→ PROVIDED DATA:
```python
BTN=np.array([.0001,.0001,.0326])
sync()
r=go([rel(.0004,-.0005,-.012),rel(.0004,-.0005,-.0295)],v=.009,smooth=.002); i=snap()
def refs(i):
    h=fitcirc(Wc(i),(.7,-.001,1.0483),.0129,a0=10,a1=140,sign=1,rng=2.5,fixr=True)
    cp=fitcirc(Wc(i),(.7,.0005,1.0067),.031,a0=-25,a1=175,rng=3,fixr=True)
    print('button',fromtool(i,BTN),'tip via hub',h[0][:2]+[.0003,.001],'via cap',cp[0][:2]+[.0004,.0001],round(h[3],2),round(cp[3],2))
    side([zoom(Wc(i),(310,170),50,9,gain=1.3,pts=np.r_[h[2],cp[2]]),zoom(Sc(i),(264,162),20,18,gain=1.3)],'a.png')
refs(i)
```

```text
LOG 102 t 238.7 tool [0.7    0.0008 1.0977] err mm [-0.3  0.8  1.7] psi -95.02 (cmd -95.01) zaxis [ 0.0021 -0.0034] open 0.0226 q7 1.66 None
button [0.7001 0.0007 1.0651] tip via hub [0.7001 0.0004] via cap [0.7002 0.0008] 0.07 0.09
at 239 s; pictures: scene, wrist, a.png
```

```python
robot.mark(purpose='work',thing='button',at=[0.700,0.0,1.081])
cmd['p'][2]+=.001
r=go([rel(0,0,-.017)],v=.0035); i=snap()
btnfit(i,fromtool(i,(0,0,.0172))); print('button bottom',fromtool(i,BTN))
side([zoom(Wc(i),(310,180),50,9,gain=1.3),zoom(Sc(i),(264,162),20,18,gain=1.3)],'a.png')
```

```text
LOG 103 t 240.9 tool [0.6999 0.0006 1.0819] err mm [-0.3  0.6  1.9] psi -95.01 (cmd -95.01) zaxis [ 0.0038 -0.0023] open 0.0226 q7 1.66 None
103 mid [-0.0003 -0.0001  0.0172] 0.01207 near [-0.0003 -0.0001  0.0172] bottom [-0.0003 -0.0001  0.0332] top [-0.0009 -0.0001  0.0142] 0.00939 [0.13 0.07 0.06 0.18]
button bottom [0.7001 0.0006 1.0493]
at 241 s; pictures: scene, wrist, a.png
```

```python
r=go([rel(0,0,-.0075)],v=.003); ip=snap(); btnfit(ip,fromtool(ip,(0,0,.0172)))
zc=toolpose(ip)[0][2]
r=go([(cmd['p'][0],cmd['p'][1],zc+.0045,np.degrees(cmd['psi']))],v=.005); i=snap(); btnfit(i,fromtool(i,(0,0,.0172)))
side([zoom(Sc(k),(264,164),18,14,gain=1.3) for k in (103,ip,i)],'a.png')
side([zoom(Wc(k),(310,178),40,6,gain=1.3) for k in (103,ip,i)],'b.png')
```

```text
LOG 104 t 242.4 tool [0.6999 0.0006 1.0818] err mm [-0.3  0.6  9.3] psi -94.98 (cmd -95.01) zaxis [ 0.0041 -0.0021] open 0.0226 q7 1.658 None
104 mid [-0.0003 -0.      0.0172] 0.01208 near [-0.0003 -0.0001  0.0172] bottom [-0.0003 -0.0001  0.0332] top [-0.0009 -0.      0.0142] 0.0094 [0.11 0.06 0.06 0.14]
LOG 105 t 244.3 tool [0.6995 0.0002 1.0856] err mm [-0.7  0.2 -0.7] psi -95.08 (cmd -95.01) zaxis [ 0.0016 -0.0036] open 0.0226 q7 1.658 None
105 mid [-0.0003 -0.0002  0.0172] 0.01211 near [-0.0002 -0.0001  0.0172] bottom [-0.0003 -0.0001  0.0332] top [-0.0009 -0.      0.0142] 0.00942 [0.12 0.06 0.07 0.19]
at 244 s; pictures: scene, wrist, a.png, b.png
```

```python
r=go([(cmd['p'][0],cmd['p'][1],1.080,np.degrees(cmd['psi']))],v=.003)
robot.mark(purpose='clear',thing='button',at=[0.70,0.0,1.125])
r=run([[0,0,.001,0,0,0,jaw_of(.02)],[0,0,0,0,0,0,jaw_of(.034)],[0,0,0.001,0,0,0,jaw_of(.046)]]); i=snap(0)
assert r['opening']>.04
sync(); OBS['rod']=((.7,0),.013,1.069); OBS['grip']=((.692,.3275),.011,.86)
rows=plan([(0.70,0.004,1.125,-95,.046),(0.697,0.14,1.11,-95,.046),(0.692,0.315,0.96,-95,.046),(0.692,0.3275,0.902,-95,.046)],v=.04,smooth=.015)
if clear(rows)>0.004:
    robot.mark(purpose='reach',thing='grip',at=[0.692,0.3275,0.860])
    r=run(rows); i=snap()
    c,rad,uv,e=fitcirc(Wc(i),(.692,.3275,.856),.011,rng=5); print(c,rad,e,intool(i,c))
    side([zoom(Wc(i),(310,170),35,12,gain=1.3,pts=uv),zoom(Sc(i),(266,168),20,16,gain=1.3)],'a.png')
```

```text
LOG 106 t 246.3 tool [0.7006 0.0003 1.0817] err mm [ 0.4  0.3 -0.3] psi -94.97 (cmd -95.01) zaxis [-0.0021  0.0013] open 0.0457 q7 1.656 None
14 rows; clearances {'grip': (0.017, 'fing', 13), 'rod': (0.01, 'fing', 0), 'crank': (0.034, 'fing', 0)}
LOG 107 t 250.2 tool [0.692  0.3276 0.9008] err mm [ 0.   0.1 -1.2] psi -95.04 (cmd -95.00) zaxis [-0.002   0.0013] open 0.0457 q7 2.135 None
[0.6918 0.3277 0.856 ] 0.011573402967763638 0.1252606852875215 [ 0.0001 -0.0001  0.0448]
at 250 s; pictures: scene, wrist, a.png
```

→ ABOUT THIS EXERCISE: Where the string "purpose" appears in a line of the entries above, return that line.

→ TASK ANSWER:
robot.mark(purpose='work',thing='button',at=[0.700,0.0,1.081])
robot.mark(purpose='clear',thing='button',at=[0.70,0.0,1.125])
    robot.mark(purpose='reach',thing='grip',at=[0.692,0.3275,0.860])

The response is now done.